Por no alargar demasiado el post, obvio otras "perlas" que también merecerían figurar aquí y os remito a un último texto que ya recogió en su blog el veí de dalt, también editado por la Sección Femenina, sobre el correcto comportamiento de una mujer con su marido. Advierto que es un texto no apto para estómagos delicados. Luego no me digáis que no os avisé.

Algo me inquieta profundamente de todas estas perlas. Quienes leyeron las revistas Medina y Teresa, quienes estudiaron en los colegios los manuales de Bachillerato citados, son una franja de mujeres que actualmente rondará entre los cincuenta y los noventa años.
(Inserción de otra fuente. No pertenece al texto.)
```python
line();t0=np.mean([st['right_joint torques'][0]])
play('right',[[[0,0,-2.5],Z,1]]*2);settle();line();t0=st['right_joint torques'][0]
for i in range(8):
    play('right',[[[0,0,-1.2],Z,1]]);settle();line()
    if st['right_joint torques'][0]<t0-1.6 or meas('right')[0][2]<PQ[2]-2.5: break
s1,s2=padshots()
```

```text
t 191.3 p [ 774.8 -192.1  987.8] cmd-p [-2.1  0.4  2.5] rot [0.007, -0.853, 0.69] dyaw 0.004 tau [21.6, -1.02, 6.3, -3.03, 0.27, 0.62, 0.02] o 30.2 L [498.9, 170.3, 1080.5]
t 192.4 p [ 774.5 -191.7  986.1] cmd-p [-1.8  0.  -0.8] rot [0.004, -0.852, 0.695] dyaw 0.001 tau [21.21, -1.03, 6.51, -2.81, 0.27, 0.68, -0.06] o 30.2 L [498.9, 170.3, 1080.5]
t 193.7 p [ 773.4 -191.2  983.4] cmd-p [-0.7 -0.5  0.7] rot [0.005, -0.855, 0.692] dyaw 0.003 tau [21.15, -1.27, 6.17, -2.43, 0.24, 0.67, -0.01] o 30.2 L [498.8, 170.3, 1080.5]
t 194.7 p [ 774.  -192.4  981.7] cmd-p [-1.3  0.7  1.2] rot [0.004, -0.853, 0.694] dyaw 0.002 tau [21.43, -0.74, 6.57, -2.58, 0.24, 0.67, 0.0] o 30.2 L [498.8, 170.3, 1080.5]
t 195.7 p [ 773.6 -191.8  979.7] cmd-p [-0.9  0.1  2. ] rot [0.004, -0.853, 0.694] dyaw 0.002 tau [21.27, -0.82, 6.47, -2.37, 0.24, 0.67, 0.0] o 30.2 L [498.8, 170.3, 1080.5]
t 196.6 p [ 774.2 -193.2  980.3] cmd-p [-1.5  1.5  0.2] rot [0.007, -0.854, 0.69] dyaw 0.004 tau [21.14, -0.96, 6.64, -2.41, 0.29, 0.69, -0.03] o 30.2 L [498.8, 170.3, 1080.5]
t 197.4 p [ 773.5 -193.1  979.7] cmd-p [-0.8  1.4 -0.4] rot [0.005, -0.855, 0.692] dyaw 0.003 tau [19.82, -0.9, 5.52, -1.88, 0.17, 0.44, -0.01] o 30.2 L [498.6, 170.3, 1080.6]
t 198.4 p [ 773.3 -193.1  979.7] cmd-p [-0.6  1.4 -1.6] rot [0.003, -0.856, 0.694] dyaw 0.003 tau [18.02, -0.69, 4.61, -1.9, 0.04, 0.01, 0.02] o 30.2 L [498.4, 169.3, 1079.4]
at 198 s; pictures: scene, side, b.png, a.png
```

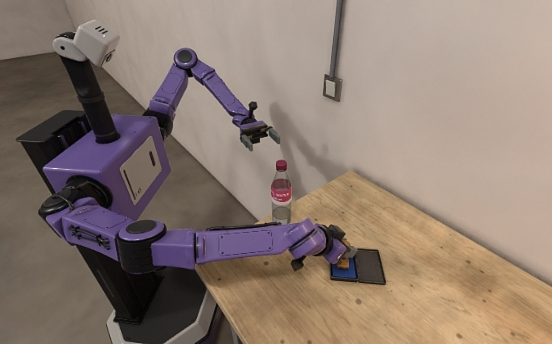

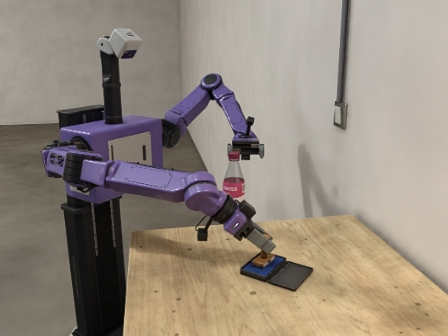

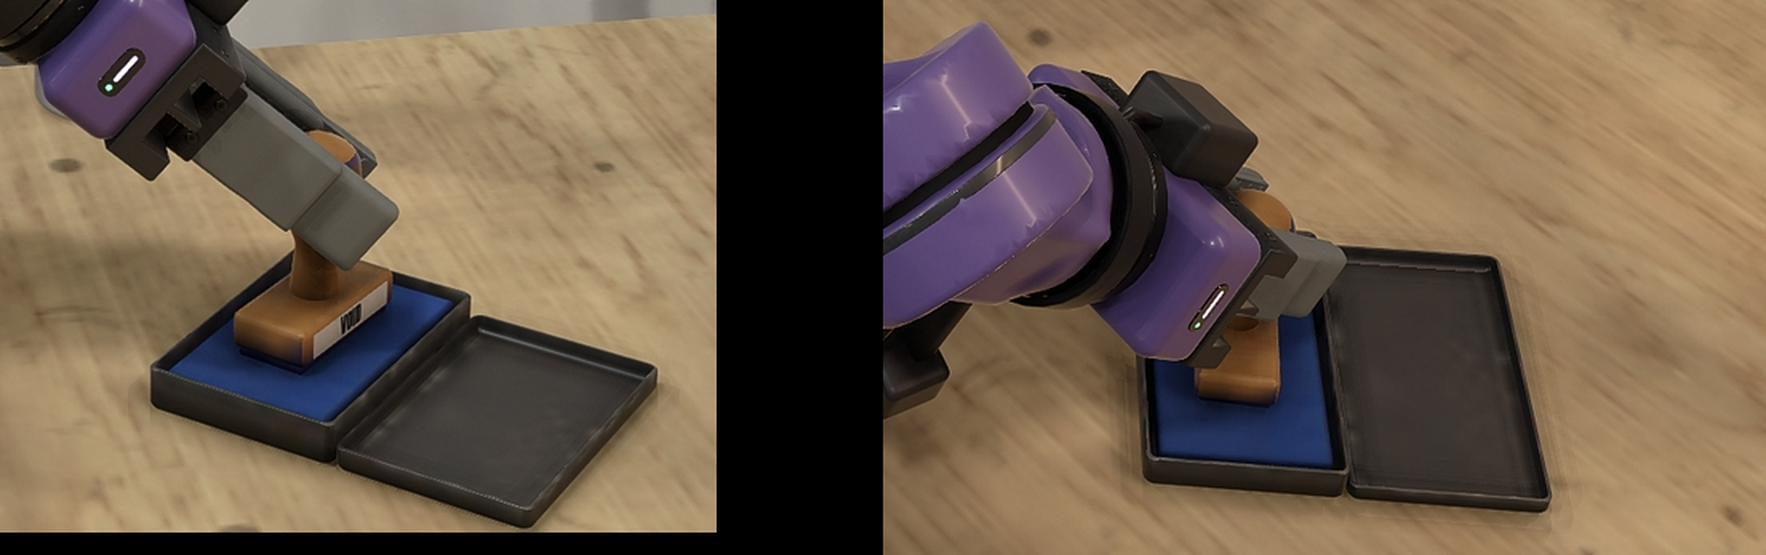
Mujeres que han educado a otros hombres y mujeres que, si bien habitan una realidad social cada vez más dispar con respecto a la que ellas vivieron, han crecido en hogares en los que la compresión del papel de la mujer y de su relación con el hombre transmitida por estas perlas, de una manera más o menos patente, o lo que es aún peor, más o menos larvada, no podía dejar de estar presente.
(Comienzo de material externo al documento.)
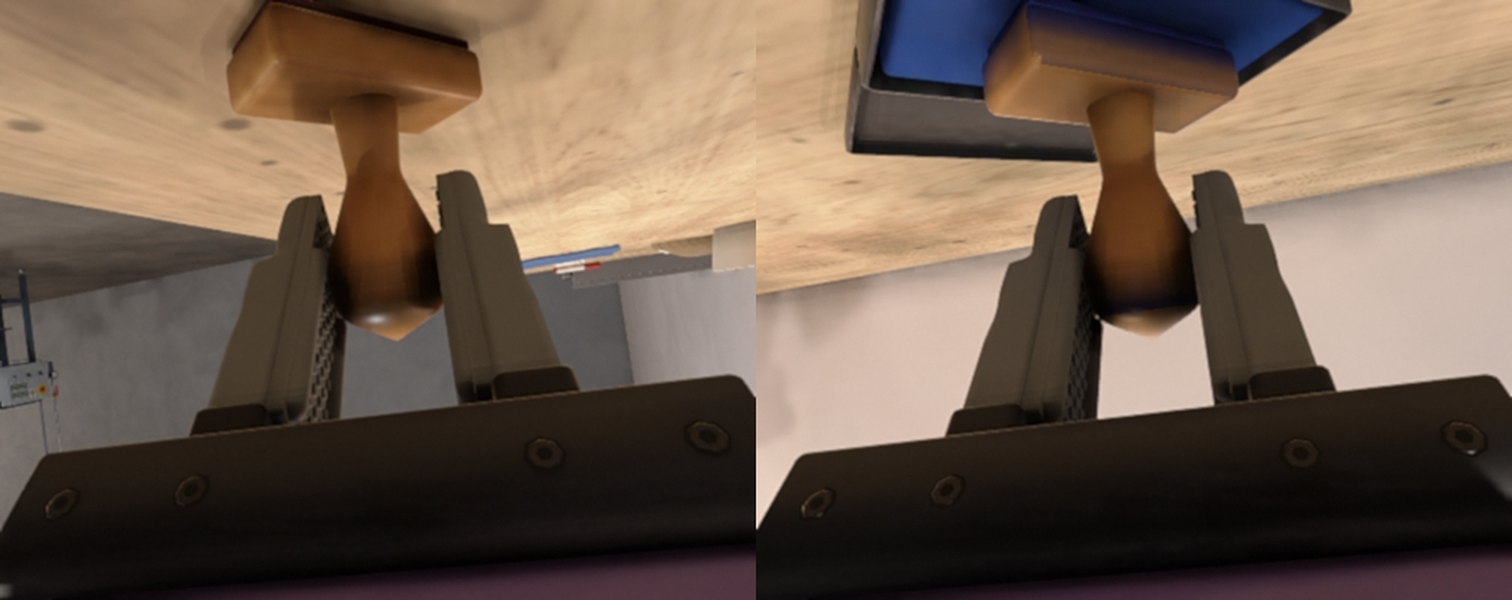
¿Sería sensato pensar que las notorias transformaciones sociales de las últimas décadas habrían logrado eliminar todas y cada una de las improntas, leves o no tanto, labradas por esa educación? Personalmente creo que no. Ni aun con la voluntad más consciente y decidida para ello. Porque si bien la verdadera revolución es la que se da en las conciencias, sus estratos más subterraneos no resultan fácilmente accesibles ni se dejan transformar con la misma rapidez que los más superficiales. Una revolución radical de las conciencias requiere, además de esfuerzo, tiempo. Eso sí: para promover la venida de ese tiempo, creo que sólo nos cabe seguir, entre todos, reflexionando, revisando y ahondando en nuestras conciencias.